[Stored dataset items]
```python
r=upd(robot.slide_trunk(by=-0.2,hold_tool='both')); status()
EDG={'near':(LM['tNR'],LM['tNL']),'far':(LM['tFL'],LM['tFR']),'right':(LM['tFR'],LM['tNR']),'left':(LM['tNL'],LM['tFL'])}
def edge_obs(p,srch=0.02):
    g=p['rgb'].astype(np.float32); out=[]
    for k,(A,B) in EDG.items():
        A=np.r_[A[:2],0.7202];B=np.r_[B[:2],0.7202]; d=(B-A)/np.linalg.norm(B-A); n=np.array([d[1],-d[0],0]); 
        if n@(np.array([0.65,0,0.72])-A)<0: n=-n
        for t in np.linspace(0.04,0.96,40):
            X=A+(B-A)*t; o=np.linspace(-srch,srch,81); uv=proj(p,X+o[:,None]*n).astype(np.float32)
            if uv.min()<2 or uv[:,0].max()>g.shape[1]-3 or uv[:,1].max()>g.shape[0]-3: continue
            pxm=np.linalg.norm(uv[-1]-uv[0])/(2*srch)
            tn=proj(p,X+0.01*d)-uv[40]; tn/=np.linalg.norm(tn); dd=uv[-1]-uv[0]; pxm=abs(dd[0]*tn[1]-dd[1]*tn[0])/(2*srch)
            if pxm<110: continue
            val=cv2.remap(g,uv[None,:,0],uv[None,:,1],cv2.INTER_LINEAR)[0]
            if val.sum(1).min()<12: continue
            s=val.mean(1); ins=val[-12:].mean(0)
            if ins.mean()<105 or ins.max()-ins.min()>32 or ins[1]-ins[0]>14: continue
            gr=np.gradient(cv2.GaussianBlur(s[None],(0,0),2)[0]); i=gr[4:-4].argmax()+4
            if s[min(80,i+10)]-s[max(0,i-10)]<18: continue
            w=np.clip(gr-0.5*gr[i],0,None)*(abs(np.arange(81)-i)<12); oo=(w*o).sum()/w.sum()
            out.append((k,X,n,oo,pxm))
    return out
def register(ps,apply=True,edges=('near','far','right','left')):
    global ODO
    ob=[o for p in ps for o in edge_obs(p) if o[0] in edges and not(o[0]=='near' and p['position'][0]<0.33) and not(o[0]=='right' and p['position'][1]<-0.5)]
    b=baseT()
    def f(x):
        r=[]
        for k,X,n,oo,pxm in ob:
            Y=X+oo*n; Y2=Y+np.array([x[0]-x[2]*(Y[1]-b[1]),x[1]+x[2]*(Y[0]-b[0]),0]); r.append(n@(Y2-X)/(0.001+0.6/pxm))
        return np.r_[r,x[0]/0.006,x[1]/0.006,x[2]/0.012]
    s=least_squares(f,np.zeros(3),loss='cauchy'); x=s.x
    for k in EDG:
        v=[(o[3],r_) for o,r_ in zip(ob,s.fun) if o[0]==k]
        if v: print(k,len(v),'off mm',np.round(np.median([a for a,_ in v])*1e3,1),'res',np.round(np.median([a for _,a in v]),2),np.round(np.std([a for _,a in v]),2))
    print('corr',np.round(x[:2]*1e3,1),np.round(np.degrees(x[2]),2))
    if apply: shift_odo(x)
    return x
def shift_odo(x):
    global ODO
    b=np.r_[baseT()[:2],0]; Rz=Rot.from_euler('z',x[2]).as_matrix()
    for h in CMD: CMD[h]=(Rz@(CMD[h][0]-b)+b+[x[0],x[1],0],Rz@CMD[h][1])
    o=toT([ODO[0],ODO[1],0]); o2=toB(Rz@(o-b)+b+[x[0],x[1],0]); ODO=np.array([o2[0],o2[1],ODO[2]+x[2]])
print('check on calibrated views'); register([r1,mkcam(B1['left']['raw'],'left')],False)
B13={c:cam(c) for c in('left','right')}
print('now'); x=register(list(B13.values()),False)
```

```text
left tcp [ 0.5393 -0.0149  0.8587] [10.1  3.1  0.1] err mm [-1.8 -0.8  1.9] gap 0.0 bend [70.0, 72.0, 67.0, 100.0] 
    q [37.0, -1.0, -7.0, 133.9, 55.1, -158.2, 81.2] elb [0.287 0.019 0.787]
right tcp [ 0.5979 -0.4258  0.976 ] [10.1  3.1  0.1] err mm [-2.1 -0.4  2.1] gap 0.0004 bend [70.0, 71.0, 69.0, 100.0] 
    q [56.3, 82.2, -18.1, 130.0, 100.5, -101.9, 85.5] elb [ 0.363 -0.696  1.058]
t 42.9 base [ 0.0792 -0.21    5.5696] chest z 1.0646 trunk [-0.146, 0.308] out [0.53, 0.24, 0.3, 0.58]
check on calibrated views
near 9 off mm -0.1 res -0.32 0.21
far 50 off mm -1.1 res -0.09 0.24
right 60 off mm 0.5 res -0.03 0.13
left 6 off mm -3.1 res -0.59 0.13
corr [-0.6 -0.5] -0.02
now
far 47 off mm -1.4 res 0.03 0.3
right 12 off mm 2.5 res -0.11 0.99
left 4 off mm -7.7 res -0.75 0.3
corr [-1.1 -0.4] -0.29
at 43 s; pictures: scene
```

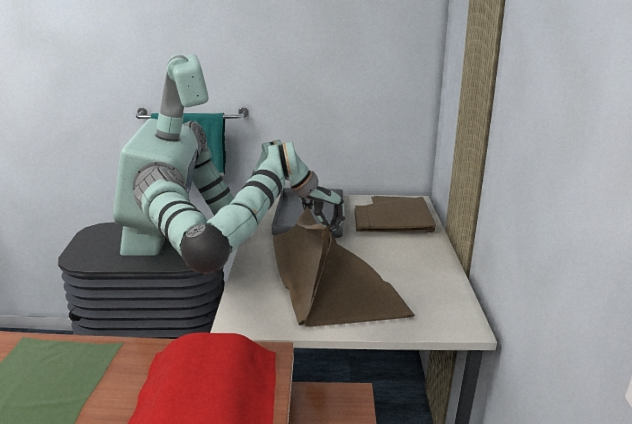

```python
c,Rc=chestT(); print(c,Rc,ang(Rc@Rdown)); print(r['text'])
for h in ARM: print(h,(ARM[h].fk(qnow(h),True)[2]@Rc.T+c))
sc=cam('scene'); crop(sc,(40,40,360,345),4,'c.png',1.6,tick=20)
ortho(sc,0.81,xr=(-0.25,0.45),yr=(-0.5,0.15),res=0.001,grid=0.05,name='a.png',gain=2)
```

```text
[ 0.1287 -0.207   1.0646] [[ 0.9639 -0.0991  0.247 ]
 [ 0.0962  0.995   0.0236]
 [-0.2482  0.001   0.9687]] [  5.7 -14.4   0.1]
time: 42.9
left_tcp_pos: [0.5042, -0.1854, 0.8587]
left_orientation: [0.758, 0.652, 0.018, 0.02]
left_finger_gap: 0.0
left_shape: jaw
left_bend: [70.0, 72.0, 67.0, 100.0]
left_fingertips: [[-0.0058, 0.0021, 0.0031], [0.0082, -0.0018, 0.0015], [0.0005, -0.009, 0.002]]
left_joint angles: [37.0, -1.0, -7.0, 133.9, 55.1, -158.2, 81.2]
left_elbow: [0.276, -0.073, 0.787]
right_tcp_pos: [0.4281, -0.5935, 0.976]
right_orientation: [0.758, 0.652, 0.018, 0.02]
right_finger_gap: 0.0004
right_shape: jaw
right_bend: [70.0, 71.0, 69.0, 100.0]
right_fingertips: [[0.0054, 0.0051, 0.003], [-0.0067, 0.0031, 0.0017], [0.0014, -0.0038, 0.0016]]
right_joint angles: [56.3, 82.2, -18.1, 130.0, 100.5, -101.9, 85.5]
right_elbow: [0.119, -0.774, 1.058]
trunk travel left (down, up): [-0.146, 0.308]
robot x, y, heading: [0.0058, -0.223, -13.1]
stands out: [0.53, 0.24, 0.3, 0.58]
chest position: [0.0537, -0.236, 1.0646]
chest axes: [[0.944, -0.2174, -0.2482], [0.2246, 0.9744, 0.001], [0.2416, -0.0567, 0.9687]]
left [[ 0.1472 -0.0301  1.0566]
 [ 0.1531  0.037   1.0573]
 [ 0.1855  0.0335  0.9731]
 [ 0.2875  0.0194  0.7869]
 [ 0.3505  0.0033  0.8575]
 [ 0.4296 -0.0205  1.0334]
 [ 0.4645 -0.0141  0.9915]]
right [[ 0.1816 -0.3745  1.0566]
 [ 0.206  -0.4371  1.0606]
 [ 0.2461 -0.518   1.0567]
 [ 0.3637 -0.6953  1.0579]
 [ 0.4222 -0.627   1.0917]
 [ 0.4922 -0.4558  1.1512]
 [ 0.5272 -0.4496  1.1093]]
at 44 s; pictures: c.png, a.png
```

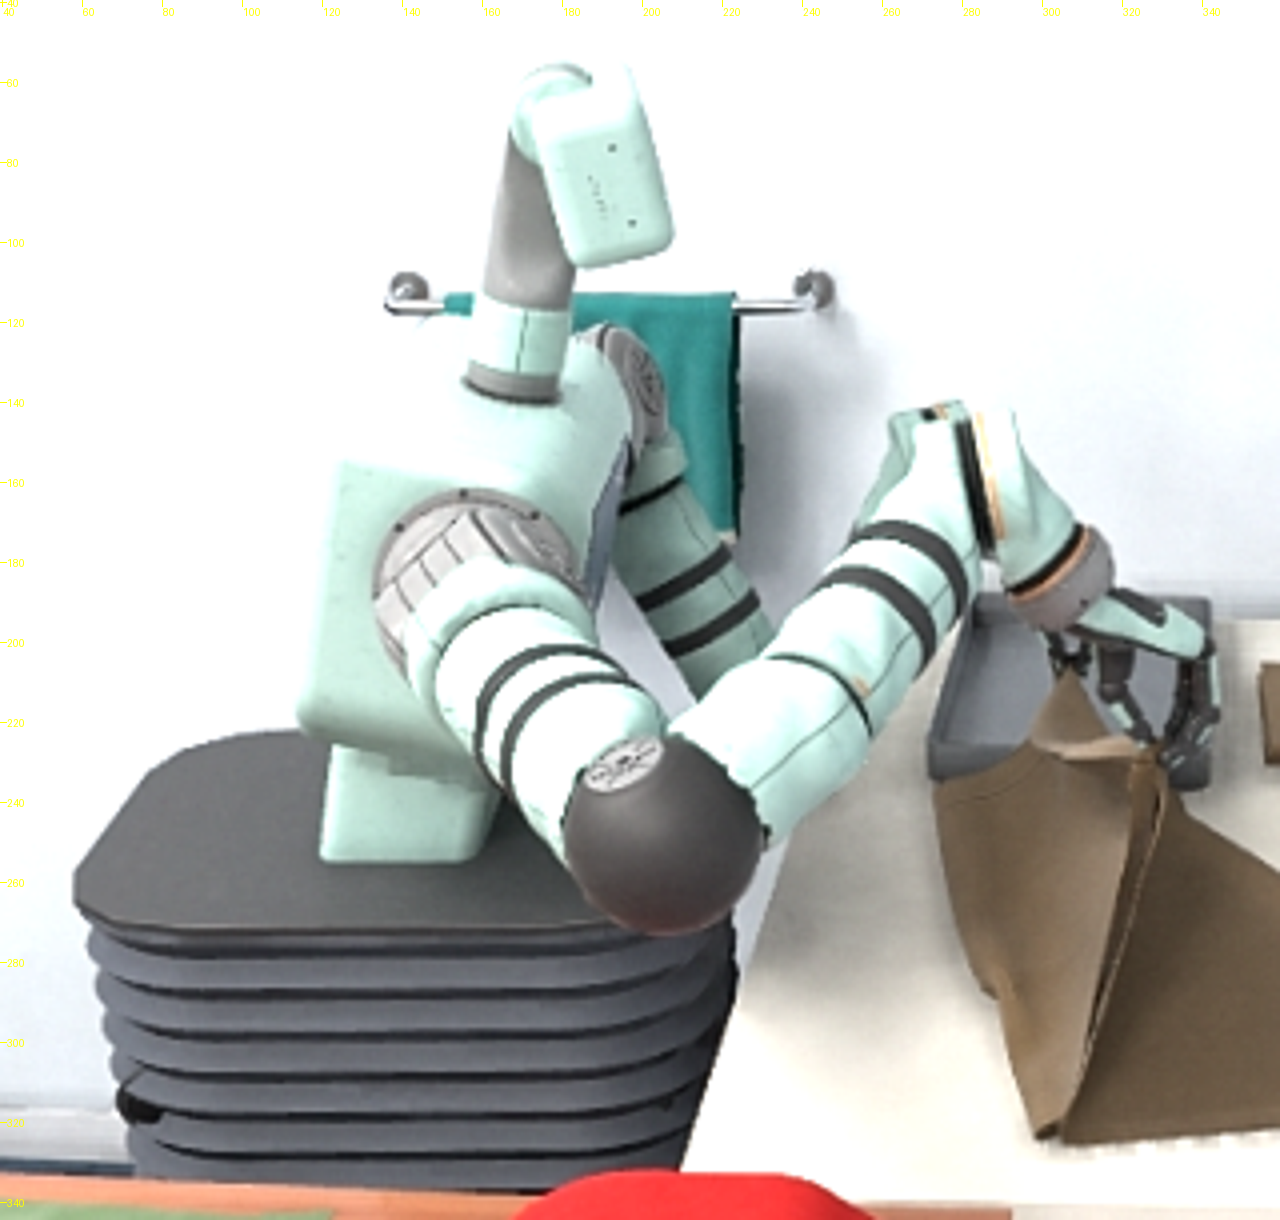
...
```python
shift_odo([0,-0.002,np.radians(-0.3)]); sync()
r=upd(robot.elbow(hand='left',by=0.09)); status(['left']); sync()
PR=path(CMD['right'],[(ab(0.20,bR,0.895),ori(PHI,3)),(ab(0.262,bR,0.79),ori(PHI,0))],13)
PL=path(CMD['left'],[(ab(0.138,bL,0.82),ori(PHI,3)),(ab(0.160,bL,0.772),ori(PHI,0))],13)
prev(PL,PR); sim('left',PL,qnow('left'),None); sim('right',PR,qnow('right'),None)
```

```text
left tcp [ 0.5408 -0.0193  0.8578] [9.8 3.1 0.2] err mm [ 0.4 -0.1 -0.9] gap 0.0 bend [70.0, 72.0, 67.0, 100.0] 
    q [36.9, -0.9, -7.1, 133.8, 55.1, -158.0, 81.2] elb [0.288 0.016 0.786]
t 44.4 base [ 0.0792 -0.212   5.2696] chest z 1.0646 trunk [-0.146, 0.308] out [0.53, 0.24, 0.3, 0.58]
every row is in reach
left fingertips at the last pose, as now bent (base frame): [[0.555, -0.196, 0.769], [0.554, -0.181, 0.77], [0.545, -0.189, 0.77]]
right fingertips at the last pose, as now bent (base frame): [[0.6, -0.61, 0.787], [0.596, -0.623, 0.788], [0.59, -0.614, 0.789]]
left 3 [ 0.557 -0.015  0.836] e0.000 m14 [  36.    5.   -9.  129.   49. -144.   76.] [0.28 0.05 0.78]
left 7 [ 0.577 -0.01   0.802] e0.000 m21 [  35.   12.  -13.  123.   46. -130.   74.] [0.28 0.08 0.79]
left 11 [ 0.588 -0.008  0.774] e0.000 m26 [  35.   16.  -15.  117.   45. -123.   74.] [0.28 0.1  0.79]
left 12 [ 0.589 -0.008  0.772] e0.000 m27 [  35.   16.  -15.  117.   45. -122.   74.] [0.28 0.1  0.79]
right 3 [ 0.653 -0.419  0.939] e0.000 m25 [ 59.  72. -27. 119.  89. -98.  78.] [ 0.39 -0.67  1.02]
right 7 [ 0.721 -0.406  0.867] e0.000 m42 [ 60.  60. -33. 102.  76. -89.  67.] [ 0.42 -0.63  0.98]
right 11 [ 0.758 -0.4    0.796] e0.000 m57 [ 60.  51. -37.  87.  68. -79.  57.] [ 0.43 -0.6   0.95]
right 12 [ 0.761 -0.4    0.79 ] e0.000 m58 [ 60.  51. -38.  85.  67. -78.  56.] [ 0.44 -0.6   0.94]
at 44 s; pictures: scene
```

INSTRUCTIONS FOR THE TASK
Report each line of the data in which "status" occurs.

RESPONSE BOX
r=upd(robot.slide_trunk(by=-0.2,hold_tool='both')); status()
r=upd(robot.elbow(hand='left',by=0.09)); status(['left']); sync()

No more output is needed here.